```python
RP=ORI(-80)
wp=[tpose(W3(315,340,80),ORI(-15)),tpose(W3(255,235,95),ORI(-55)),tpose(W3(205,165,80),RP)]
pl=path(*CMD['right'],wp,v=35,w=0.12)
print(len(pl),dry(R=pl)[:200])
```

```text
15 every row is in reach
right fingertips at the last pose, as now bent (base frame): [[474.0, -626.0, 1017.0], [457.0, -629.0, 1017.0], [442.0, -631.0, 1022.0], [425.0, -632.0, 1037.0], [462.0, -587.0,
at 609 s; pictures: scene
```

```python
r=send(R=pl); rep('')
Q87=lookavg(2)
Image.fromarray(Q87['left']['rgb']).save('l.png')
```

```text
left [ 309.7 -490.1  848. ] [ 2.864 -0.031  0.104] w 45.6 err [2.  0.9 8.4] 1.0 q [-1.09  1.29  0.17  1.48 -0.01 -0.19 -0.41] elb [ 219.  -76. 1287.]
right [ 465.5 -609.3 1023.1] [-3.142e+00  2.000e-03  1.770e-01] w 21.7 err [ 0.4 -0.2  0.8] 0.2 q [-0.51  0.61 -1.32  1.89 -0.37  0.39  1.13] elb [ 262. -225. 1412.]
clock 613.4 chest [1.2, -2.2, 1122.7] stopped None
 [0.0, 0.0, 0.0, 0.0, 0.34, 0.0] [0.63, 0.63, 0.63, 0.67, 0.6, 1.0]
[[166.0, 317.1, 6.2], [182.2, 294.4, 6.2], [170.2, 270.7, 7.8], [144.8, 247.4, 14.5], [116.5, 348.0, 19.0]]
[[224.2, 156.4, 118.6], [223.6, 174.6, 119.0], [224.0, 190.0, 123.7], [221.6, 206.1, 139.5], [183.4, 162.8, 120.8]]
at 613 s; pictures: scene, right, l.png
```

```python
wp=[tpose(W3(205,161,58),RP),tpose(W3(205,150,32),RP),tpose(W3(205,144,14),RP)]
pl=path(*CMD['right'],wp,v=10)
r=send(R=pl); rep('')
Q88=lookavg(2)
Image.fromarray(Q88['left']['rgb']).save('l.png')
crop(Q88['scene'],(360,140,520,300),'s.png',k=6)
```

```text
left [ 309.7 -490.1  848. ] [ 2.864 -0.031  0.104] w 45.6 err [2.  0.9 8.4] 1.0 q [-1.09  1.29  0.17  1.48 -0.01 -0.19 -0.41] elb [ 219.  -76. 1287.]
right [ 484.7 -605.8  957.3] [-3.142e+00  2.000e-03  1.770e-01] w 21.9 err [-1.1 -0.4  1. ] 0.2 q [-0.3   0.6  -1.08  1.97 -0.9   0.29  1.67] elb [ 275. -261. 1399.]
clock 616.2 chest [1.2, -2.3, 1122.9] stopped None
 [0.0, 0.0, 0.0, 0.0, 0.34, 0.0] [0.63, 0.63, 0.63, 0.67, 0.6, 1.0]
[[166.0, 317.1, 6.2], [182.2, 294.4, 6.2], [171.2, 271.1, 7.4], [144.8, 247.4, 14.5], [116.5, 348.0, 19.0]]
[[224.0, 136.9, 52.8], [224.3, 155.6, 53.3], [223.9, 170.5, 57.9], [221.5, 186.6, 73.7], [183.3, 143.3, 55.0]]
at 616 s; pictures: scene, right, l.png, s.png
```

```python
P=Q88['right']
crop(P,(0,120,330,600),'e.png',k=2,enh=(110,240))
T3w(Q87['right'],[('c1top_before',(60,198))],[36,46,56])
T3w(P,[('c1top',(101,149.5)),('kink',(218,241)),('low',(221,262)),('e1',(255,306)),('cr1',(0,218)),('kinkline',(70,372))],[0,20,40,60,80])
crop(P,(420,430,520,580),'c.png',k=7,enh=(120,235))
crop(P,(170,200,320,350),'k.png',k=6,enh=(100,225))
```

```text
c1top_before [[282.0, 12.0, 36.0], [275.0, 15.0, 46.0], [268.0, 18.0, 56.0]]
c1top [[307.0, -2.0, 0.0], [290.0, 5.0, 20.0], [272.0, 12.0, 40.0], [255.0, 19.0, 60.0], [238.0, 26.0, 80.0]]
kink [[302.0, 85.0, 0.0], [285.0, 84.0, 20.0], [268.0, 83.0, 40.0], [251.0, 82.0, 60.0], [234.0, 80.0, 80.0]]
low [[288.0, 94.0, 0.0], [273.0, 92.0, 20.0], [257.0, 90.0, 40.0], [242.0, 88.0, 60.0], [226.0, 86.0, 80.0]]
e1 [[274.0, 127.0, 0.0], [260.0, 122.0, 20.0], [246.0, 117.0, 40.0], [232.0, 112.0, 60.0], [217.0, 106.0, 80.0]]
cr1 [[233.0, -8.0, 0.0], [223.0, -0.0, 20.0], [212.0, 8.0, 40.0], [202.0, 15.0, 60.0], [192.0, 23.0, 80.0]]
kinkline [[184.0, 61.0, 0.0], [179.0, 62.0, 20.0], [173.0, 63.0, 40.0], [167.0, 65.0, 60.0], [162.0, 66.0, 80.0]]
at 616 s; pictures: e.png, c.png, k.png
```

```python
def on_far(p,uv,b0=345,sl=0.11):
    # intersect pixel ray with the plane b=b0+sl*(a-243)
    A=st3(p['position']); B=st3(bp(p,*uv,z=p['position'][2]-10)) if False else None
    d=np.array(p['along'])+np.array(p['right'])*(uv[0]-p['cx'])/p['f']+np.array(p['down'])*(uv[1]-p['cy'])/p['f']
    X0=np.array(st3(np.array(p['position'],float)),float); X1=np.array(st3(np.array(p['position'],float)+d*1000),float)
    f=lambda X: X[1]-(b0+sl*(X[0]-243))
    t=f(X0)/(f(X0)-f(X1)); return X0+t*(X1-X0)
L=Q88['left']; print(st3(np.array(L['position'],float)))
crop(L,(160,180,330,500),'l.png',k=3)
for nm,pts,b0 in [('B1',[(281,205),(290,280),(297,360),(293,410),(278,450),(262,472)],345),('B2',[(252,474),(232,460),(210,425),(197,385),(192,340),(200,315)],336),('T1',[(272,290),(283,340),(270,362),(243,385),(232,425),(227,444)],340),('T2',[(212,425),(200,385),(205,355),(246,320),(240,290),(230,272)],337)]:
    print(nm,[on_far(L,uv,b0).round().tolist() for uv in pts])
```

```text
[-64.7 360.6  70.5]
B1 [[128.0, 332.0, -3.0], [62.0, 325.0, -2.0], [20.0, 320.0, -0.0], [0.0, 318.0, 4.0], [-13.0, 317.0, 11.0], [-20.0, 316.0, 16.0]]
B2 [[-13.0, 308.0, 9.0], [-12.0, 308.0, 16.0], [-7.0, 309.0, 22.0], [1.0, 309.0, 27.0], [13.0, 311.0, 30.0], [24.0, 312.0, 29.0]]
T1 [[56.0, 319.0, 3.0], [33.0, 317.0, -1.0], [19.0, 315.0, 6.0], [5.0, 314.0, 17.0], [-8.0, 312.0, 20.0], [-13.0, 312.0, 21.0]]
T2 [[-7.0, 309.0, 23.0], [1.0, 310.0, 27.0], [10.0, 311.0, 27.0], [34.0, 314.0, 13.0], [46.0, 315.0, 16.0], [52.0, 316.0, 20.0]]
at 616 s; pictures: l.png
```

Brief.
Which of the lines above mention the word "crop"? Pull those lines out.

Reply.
crop(Q88['scene'],(360,140,520,300),'s.png',k=6)
crop(P,(0,120,330,600),'e.png',k=2,enh=(110,240))
crop(P,(420,430,520,580),'c.png',k=7,enh=(120,235))
crop(P,(170,200,320,350),'k.png',k=6,enh=(100,225))
crop(L,(160,180,330,500),'l.png',k=3)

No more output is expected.